Thursday, October 31, 2013

Learn About Oysters at new Exhibit at the Bruce Museum in Greenwich CT


Bruce Museum  Greenwich ,CT
The Bruce Museum  Greenwich, Connecticut

The Long Island Sound’s native Eastern oyster will be the star of a new exhibit opening November 2 at the Bruce Museum in Greenwich, CT.

Visitors can examine the biology and ecology of this common bivalve and compare the Eastern oyster to other species worldwide in the exhibit.

It will feature hands-on interactive displays, videos, photographs and historical objects that will appeal to all ages. You can explore the science and natural history of oysters and discover the rich history of oyster-fishing in the Sound.

As part of the exhibit, the public is invited to experience hands-on oyster fishing with members of the Town of Greenwich Shellfish Commission on Sunday, Nov. 3 from 1:30 to 4 p.m. at the Seaside Center in Greenwich Point Park, Old Greenwich.

A special staff tour of the exhibition will be held for school teachers on Nov. 12 from 3:30 to 5 p.m. Curriculum connections to humanities and science will be highlighted. Reservations can be made by calling 203-413-6741.
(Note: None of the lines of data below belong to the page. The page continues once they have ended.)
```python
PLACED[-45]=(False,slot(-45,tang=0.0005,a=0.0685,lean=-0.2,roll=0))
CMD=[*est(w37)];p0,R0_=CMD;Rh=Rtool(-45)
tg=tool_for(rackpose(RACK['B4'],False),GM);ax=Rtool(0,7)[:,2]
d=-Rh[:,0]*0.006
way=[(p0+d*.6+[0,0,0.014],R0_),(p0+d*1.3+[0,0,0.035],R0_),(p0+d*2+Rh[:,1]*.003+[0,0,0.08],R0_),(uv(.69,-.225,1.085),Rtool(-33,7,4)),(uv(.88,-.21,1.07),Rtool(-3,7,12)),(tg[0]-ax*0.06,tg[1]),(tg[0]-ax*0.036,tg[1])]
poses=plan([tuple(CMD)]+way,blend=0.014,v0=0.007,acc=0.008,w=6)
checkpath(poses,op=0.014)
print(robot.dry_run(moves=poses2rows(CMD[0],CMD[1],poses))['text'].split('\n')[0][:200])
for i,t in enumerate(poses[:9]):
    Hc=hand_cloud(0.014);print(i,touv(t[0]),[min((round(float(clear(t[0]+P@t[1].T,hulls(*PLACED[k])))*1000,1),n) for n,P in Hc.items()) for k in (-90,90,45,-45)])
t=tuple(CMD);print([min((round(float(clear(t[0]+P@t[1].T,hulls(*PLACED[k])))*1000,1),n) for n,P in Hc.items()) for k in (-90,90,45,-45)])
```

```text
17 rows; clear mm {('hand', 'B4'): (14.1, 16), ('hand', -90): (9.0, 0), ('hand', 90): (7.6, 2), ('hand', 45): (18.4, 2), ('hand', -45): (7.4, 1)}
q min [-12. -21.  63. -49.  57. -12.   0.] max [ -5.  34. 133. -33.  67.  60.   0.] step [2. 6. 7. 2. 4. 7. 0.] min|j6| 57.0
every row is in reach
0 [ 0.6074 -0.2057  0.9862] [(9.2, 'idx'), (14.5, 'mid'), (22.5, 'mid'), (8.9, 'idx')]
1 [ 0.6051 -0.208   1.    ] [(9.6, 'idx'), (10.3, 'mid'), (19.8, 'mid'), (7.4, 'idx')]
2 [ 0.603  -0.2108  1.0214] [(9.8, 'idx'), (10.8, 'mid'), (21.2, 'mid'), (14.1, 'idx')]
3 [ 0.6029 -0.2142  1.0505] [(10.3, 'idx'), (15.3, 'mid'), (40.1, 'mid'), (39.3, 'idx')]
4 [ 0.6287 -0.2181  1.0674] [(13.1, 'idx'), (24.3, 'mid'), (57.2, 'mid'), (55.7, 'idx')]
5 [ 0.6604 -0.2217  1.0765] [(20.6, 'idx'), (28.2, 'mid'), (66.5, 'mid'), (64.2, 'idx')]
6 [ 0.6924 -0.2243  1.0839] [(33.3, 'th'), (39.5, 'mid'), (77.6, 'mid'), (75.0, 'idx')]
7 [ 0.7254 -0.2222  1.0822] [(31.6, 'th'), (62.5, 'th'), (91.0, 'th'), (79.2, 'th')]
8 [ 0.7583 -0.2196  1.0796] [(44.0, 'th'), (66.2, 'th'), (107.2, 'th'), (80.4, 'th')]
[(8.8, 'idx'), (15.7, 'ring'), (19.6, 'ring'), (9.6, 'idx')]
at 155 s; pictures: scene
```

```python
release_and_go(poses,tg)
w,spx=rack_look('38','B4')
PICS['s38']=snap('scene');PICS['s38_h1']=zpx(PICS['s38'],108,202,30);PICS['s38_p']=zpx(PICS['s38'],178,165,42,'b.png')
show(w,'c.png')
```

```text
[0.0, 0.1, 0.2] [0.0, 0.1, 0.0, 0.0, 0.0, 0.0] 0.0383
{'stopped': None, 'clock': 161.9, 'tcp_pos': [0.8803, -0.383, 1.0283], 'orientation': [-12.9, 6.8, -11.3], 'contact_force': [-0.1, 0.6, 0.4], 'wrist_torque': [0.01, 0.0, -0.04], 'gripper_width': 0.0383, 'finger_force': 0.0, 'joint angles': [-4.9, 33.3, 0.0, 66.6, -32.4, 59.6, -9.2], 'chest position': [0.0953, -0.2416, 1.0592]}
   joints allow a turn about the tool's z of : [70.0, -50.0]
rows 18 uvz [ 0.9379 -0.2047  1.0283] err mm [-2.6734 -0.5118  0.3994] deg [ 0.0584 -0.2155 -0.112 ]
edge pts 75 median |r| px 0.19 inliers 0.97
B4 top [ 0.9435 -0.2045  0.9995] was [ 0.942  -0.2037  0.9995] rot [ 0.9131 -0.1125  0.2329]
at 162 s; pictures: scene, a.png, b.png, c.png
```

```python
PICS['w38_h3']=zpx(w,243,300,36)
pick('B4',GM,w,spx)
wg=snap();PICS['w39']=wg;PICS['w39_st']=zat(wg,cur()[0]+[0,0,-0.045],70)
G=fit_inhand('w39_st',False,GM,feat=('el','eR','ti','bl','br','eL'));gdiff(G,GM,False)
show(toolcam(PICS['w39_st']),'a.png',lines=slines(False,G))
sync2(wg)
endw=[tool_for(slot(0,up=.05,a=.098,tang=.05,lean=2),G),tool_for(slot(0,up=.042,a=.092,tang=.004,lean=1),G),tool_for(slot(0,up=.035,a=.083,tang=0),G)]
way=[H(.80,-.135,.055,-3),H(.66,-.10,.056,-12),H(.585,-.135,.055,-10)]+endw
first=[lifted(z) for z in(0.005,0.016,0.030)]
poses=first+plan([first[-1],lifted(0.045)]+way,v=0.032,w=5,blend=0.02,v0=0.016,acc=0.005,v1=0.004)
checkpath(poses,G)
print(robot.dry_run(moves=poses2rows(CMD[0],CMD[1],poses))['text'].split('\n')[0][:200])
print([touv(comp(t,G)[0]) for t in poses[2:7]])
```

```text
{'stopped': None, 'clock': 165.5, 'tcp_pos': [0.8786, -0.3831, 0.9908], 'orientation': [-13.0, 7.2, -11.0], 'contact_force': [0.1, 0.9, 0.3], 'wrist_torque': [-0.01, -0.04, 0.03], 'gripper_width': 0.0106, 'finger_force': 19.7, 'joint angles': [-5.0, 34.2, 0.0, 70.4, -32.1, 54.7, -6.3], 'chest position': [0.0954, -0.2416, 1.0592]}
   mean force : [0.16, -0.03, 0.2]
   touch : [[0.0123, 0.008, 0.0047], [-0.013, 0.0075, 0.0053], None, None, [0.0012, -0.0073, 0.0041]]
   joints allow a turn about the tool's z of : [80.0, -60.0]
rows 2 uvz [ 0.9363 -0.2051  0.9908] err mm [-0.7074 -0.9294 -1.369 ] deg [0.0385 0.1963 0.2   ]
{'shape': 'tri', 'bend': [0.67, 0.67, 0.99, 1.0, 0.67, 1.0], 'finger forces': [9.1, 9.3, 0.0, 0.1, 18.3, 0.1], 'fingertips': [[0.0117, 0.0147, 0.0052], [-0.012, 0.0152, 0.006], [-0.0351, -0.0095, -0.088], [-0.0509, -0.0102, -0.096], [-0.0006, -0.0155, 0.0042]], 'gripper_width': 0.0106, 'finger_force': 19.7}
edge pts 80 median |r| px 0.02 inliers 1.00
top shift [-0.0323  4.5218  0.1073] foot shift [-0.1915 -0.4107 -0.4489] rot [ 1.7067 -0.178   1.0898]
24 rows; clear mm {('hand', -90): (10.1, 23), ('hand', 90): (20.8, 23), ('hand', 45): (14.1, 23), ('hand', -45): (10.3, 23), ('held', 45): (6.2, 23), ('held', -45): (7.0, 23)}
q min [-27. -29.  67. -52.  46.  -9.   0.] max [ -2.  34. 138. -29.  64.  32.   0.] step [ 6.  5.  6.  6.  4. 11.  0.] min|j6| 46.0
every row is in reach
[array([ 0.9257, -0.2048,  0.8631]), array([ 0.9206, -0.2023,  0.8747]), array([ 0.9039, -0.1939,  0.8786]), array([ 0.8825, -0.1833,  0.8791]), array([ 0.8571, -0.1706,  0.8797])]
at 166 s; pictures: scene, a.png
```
The museum will also present a lecture on the Eastern oyster on Nov. 19 at 6:30 p.m. Tickets are $5 for museum members and $7 for non-members. You can make reservations by calling 203-413-6757.

On Dec. 8 from 1 to 4 p.m. Norm Bloom & Son, Best Oysters in Norwalk, will be offering free oyster tasting with museum admission. The oyster exhibit will run through March 23.
The exhibition will explore the science and history of the Eastern oyster in the Sound, examining how its nutritional and commercial values have made the Eastern oyster a popular commodity for residents along the Sound for eons. Native Americans harvested oysters from mile-long natural beds and collected individual oysters that were up to a foot long. By the early 1800s, the natural beds had become depleted and oysters were cultivated on artificial beds.

The oyster industry was a powerful force in the Connecticut coastal economy by the end of the 19th century. However, overfishing, pollution, natural disasters, and disease brought about a decline and the industry was threatened through the early to mid-20th century. In recent years, the oyster trade has experienced resurgence as a result of improved aquaculture techniques and oysters’ popularity among food connoisseurs.

For more information on the exhibit, visit the Bruce Museum online or call 203-413-6740.
The Bruce Museum is located at 1 Museum Drive in Greenwich off Exit 3 of Interstate 95.  The museum is open Tuesdays to Saturdays from 10 a.m. to 5 p.m. and Sundays from 1 to 5 p.m. Admission is $7 for adults, $6 for students up to 22 years, $6 for seniors and free for members and children under age 5.